The year was 1994 and I was 10 years old. My sister was celebrating her 15th birthday and I had a short exchange of words with Nanay about it that morning (I could not call it a conversation because that was all it was, an exchange of words), not knowing that shortly after lunch, she was to be taken away from me. From our whole family.

Days after her funeral, I found myself walking into the old house and calling out, "Naaa-nay? Naaa-nayyy? Nanay?" as I had been accustomed to. It happened several times and each time, it took a while for me to snap back to the reality that she was gone. In one instance, my uncle heard me and hushed me, "Little, Nanay is dead..."

You know how when you are having a bad dream and the pain is so real until that moment when you realize it could just be a bad dream, and you decide to just go with the flow of events while willing yourself to wake up? I have had moments like that even years after Nanay died. I would think of Nanay and wish God has made a mistake and that He will give her back.

I did dream about Nanay, especially within months after she passed away.

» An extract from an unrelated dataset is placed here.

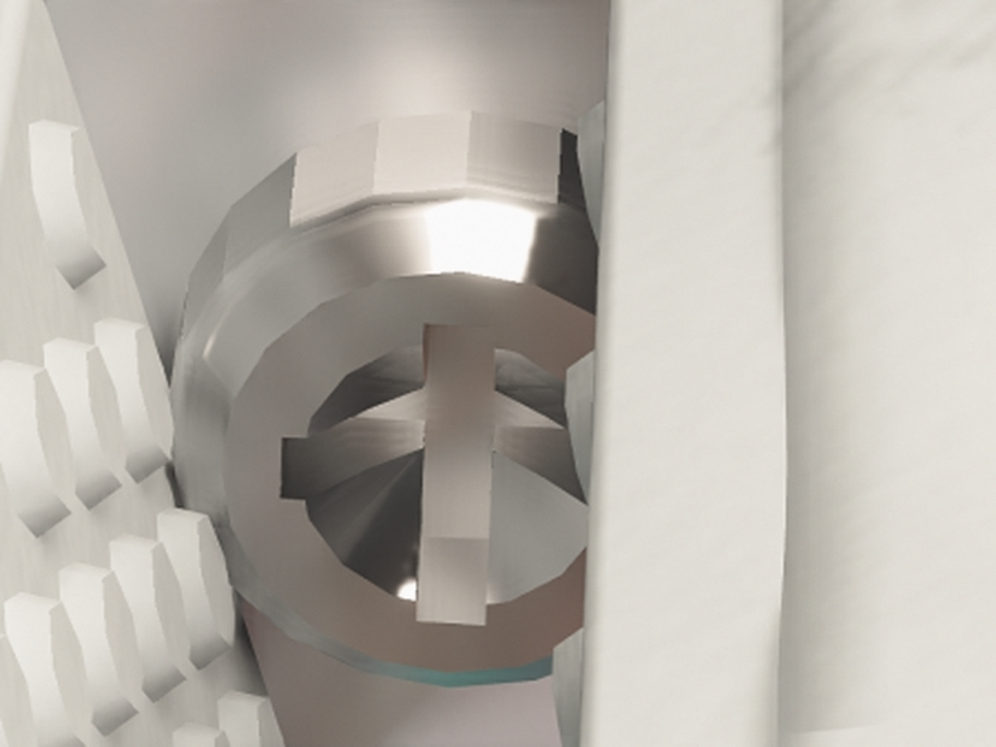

But she was always alive in my dreams; she was even cleaning the old house in one of them. "I had a vacation from heaven," she told me as she applied wax on the floor.

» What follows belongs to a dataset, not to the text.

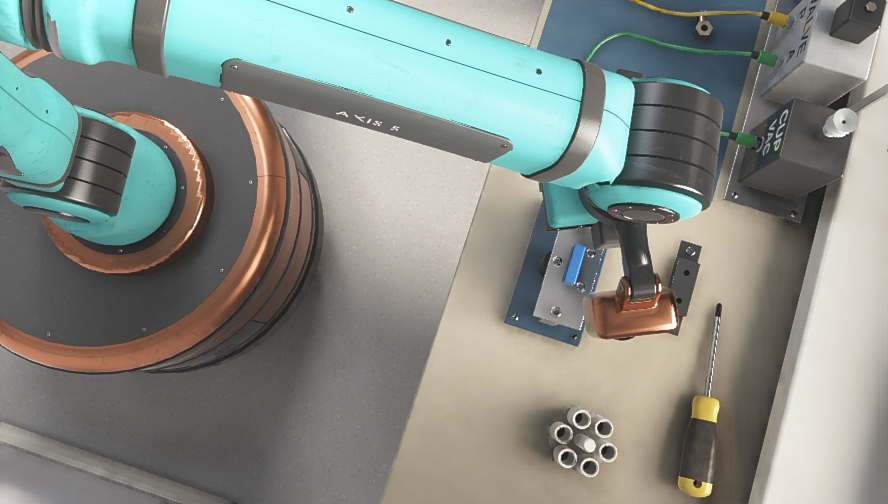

It was only recently that I dreamed of Nanay not being alive. It was her funeral and I was crying like I did during the real funeral but I felt peaceful in that dream. When I woke up, I knew that I have finally accepted that Nanay's stint in this lifetime really ended 17 years ago.

I have let go of Nanay's physical presence but that does not mean I do not miss her anymore. I do still miss her, especially when we have family reunions. I may not see her physical body anymore but I still feel her presence. When I am inside the old house or at the farm, her presence lingers and it is not the spooky kind. Indeed, death cannot kill what never dies. As her granddaughter, she touched my life and will be a part of it, of me, forever.